Luke Bartholomew, Deputy Chief Economist, at Aberdeen said;
“Despite wage growth coming in a bit stronger than expected, it is hard to see this data derailing a Bank of England cut on Thursday. Jobs growth remains weak, and unemployment rose again. Certainly the Bank will want to see this loosening in labour market conditions continuing to feed into softer pay growth eventually. But with GDP growth recently coming in soft, and inflation tomorrow data likely to confirm that inflation is well past its peak, the pieces are in place for several further rate cuts.”
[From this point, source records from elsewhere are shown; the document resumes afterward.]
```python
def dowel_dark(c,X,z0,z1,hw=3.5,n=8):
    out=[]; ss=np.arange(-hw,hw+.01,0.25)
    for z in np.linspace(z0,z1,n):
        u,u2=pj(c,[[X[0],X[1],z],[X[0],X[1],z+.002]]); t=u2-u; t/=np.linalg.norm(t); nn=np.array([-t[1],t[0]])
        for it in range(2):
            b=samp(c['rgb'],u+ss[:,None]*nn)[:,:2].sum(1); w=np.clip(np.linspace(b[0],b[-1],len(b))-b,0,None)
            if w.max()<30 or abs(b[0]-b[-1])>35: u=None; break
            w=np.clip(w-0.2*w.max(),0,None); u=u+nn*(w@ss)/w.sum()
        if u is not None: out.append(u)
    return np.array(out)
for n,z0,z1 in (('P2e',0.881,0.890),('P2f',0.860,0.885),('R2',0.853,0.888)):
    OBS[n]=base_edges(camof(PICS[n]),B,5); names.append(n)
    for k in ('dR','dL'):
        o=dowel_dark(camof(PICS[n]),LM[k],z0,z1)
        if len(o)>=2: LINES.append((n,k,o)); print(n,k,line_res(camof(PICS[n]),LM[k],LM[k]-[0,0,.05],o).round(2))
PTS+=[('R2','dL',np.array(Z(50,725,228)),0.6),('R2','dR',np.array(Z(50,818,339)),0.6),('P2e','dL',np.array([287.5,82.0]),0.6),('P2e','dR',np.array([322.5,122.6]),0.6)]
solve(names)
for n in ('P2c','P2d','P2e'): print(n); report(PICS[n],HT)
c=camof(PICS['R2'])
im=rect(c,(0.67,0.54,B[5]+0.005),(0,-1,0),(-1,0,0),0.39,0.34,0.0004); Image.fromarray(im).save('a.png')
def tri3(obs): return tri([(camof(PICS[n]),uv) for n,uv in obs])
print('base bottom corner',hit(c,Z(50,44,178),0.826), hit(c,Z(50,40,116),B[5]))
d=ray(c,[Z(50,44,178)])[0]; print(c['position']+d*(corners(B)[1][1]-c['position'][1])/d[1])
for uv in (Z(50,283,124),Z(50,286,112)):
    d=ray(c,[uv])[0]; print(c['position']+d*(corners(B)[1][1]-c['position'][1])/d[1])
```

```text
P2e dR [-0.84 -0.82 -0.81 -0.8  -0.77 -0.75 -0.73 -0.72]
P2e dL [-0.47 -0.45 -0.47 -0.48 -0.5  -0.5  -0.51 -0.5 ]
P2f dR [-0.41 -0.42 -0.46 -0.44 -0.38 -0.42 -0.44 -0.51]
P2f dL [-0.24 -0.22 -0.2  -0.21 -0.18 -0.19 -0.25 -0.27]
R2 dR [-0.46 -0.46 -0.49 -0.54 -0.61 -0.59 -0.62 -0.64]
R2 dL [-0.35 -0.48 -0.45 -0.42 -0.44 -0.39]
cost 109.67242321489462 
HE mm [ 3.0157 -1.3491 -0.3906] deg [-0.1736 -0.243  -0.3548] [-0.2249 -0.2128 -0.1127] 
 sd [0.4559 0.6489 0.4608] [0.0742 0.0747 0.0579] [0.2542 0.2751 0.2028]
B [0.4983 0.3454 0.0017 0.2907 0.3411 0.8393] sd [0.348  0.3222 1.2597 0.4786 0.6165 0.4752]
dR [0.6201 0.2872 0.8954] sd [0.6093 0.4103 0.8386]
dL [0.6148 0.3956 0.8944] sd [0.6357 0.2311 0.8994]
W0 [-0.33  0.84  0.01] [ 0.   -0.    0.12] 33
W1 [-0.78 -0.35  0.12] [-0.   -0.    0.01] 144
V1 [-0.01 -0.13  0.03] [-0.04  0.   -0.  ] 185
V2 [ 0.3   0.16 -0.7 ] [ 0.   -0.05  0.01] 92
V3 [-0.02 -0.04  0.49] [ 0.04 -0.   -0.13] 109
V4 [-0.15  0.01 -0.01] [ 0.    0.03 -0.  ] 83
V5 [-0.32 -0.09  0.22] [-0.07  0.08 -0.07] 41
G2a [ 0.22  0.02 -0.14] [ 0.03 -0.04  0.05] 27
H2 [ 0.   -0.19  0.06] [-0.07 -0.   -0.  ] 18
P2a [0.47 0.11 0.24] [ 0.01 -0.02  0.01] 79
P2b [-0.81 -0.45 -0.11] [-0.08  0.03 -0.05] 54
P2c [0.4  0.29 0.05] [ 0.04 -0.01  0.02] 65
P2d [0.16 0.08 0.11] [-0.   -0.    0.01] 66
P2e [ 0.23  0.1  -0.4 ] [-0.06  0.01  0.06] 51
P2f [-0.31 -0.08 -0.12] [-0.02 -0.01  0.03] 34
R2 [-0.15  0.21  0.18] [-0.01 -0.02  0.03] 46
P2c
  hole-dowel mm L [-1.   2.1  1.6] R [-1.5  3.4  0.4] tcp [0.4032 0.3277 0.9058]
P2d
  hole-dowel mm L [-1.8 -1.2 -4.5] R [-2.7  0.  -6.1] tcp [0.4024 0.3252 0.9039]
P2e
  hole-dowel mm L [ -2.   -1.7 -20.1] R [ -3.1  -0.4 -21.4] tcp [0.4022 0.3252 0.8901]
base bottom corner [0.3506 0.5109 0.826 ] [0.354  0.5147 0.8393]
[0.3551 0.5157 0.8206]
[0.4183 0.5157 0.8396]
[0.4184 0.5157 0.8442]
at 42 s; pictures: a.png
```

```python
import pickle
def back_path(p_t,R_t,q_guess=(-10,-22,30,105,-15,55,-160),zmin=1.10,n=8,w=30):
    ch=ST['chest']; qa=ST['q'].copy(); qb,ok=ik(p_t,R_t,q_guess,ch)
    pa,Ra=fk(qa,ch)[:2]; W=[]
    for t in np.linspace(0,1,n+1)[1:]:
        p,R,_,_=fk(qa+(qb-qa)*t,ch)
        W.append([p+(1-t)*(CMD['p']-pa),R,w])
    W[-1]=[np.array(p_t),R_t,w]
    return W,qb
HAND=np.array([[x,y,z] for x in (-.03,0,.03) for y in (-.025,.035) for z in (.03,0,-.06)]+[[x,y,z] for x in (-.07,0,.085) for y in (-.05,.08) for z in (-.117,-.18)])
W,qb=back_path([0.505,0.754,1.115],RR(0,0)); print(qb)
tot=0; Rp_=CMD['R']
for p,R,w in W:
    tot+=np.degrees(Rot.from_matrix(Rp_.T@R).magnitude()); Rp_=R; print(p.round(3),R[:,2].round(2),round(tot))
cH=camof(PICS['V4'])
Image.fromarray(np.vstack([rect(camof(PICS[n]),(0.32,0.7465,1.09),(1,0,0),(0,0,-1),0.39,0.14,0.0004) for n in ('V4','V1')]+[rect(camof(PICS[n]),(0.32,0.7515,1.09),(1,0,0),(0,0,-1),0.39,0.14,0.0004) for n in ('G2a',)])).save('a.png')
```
Derrick Dunne, CEO of YOU Asset Management, has commented on this morning’s labour market overview from the ONS:
“Today’s wage data will be welcomed by the Bank of England. It offers clarity that is, as ever, urgently needed on the decisions to be taken over rates.
“Total earnings, including bonuses, had already eased from 5.0% to 4.8% in November’s bulletin, and a further decline now suggests that pay pressures are continuing to cool. This should strengthen the notion that inflation is gradually moving in the right direction.
“Set against a backdrop of weakening momentum across the jobs market, with hiring slowing and vacancies continuing to trend downwards, these latest data will reinforce concerns about the fragility of the economy. For many businesses and households, conditions are becoming increasingly challenging.
“But when the Monetary Policy Committee meet on Thursday, it will now face a more straightforward agenda. With wage pressures easing and fiscal policy tightening following the measures set out in the Autumn Budget, policymakers may judge that the economy now requires monetary support to prevent the slowdown from deepening.
“Much now depends on tomorrow’s inflation figures. If they show further improvement, today’s wage numbers could pave the way for the MPC to cut rates this week.”